I love Bali. I love the weather and the landscape and daily life in the banjar of Kutuh Kaja. I love the deep cultural persistence, the aliveness of ancient temples that are replenished daily with artfully composed fresh offerings. I love the strong sense of place among people for whom kaja (toward Mt. Agung) and kelod (away from Mt. Agung) are as important as east/west or north/south. I love that Mt. Agung is an active volcano. I love the artistry, the taksu, that has not (yet) been obliterated by the influx of treasure-seeking tourists. I love the dignified bearing and “bright faces,” the ready laughter, of young and old alike.
I’ll miss you, Bali.
But I also miss my family. I’ll get to see my daughter and son-in-law for a couple of days on my way home. I miss them a lot. I’ll soon get to hug my precious grandchildren again – I’ve missed them and their parents (my son and daughter-in-law).
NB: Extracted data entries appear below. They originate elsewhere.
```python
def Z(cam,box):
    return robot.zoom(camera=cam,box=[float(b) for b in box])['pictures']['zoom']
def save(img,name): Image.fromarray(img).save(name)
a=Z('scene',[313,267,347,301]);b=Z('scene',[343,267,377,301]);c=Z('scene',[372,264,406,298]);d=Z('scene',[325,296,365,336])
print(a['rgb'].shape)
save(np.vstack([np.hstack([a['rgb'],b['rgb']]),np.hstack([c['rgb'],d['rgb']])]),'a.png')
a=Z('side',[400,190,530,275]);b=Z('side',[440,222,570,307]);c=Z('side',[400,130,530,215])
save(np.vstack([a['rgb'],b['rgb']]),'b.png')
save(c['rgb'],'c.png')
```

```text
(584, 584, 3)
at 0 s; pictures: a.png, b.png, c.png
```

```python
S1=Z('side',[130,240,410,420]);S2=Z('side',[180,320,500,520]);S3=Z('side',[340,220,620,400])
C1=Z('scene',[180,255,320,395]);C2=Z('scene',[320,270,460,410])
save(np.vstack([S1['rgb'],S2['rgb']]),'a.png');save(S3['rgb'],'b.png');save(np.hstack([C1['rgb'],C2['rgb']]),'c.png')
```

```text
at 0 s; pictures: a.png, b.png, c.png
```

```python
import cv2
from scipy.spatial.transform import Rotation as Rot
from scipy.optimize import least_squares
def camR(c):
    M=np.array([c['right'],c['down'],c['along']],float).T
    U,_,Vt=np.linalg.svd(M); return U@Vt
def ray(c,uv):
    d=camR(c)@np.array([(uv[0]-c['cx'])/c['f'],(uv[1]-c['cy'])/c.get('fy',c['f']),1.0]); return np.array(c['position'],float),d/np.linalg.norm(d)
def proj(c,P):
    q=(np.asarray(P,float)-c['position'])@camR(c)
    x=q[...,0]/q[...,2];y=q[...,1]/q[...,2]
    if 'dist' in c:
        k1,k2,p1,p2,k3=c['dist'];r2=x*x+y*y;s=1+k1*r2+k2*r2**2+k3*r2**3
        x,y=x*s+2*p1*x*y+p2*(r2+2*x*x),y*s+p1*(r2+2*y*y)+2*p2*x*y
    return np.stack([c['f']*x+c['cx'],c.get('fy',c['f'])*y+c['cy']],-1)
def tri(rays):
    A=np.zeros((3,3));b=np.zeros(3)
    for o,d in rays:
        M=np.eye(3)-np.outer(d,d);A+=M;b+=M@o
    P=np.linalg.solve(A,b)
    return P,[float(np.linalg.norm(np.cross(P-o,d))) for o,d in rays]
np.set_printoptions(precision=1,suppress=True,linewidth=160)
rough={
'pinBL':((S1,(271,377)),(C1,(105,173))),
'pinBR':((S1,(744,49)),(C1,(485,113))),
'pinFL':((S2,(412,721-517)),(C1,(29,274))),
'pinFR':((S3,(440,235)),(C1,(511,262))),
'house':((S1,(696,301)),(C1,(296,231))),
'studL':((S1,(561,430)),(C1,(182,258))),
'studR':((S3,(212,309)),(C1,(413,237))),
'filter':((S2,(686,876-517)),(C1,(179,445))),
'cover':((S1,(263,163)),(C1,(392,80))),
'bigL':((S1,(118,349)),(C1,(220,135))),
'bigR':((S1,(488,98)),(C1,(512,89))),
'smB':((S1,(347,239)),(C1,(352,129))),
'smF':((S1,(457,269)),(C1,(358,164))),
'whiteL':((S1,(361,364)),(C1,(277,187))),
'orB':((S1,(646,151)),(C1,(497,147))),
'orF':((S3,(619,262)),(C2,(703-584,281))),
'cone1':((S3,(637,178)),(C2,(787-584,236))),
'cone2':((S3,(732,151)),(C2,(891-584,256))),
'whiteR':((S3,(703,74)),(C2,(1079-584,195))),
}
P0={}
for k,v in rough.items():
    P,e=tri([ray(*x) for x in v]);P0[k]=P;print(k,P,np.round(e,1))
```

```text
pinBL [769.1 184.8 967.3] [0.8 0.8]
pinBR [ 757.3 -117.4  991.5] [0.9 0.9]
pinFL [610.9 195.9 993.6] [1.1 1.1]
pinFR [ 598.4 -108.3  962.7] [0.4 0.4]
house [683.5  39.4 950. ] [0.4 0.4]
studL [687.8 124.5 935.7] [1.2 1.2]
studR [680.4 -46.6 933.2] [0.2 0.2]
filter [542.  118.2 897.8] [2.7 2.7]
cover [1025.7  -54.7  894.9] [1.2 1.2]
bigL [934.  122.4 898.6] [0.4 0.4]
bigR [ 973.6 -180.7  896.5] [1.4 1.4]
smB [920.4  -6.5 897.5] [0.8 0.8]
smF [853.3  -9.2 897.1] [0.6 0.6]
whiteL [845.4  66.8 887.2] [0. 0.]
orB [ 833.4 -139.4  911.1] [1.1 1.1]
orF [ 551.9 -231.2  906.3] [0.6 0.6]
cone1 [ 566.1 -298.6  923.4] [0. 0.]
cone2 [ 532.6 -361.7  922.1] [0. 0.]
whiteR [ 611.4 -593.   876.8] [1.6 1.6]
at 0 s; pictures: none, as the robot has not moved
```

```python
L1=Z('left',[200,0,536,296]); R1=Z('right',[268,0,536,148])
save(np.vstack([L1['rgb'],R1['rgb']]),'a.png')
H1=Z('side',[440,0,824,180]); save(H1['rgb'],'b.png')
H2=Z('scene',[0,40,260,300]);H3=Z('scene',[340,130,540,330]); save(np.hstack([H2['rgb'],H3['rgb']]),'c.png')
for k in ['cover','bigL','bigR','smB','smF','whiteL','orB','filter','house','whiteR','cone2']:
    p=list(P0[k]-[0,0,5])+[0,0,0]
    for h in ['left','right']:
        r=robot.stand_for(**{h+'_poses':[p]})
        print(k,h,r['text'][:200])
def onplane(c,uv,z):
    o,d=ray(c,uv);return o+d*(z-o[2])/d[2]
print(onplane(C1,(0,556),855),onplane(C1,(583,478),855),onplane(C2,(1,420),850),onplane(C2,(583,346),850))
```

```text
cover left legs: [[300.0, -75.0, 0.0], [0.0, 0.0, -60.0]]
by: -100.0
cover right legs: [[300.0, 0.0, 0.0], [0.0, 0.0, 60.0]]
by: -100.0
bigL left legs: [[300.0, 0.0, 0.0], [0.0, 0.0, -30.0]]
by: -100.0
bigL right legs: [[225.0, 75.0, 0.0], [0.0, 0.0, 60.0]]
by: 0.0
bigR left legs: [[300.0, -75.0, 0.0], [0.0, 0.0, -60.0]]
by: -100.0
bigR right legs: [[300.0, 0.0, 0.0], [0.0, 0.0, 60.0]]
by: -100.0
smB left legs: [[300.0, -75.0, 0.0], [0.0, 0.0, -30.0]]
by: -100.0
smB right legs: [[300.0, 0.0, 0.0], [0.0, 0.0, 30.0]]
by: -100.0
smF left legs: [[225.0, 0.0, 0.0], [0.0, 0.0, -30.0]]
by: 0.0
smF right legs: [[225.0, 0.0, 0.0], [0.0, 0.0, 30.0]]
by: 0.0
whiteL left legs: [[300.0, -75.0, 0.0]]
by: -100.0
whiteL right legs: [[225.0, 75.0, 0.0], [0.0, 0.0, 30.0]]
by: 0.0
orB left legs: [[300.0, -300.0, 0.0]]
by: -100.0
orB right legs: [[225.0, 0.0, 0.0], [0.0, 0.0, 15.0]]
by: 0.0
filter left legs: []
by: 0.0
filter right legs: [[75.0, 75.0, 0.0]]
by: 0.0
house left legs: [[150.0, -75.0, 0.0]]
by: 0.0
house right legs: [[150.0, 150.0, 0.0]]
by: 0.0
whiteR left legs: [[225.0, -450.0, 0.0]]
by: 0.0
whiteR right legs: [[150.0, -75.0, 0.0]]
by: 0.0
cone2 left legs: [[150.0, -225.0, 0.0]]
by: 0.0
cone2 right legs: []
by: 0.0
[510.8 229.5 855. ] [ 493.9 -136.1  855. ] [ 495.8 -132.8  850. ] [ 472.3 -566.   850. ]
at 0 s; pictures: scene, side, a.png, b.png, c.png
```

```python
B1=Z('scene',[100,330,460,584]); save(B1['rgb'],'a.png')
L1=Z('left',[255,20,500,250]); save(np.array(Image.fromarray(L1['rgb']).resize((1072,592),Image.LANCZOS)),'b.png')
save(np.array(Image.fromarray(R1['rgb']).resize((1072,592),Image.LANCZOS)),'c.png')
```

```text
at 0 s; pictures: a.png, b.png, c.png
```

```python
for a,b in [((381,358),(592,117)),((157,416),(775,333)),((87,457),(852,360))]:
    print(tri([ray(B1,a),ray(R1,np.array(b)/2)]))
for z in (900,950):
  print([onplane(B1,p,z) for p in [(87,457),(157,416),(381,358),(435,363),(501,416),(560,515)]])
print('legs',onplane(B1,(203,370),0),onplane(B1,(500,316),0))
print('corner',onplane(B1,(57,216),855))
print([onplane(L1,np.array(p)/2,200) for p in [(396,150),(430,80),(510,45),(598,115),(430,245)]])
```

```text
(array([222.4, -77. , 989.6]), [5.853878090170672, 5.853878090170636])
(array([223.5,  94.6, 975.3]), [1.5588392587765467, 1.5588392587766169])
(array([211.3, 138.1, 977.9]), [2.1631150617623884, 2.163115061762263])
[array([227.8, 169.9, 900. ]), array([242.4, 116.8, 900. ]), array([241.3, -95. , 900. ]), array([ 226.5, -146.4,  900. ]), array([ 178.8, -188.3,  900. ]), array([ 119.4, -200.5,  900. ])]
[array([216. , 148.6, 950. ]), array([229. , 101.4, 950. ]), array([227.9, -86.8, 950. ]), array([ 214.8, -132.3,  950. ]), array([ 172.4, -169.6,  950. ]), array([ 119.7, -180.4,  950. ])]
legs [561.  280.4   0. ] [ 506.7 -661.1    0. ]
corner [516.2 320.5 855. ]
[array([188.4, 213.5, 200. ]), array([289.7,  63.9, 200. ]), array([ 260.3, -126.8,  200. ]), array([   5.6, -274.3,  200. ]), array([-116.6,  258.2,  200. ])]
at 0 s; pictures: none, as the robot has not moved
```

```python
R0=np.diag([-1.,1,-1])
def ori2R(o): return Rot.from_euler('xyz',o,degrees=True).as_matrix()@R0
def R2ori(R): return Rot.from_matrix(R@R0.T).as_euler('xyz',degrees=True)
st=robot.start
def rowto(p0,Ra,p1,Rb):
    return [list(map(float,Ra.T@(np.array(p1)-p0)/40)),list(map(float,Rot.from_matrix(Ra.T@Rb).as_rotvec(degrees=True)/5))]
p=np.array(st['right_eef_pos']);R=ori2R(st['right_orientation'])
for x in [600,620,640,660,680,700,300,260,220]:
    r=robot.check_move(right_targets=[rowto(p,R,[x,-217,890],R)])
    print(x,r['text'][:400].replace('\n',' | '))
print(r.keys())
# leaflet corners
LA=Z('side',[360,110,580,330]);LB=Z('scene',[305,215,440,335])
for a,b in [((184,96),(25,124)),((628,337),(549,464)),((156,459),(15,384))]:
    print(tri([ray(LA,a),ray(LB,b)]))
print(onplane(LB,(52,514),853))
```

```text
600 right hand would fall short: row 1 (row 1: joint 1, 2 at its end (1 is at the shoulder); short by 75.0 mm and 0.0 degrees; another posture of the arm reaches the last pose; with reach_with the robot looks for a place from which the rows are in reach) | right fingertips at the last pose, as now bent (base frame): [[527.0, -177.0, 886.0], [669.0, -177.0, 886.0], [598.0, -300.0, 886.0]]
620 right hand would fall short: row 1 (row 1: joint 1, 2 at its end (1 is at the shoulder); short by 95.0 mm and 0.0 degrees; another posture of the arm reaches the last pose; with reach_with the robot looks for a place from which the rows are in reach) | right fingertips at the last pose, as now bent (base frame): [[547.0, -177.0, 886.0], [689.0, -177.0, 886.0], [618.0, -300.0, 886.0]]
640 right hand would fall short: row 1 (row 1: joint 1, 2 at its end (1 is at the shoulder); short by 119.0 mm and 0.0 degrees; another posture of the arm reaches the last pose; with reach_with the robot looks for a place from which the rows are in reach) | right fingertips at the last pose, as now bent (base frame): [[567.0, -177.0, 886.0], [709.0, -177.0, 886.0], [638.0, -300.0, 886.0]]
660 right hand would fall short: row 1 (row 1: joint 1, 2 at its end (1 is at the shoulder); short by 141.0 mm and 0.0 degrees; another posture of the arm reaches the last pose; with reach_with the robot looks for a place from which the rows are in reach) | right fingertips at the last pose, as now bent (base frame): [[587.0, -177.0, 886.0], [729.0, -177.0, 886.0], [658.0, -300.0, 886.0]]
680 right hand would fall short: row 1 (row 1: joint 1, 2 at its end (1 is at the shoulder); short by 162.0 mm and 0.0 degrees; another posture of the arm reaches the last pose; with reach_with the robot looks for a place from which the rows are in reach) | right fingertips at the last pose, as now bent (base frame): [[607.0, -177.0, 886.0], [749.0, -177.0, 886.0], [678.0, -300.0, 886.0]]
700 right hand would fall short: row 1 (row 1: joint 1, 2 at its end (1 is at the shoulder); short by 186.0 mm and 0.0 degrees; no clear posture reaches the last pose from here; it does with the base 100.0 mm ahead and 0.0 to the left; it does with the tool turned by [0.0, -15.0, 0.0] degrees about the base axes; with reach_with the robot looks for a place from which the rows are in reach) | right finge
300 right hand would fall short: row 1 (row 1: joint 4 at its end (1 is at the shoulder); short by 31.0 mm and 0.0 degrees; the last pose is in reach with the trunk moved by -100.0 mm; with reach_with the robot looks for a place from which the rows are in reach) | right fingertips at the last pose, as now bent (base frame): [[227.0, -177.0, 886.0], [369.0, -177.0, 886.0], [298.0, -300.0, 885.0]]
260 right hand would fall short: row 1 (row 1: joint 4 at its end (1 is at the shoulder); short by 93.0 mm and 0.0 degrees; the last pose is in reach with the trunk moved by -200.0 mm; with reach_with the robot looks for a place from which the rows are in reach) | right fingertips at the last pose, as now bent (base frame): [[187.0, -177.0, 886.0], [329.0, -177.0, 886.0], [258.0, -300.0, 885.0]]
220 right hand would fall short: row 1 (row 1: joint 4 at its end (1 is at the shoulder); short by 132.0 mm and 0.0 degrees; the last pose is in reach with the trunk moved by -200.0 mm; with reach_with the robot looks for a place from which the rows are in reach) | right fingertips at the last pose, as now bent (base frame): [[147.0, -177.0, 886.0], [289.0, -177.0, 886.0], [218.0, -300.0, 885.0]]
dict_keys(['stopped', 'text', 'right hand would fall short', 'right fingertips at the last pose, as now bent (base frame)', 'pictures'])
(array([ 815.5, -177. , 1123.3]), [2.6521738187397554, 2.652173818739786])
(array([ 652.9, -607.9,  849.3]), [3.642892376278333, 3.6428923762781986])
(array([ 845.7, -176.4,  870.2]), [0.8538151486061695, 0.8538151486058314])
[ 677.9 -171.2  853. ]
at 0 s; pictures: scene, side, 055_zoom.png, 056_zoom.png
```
I’ll soon retrieve my little bird from her “summer camp”; I’ve missed her, too. I’ve missed my familiar spaces and places and habits.
They say, “Wherever you go, there you are!” But it’s also true that wherever you go, you’re not in any of those other places you hold in your heart. Nostalgia can happen anywhere once you’ve fallen in love with more than one place.
Maybe I’ll just go with Ram Dass: “Be. Here. Now.”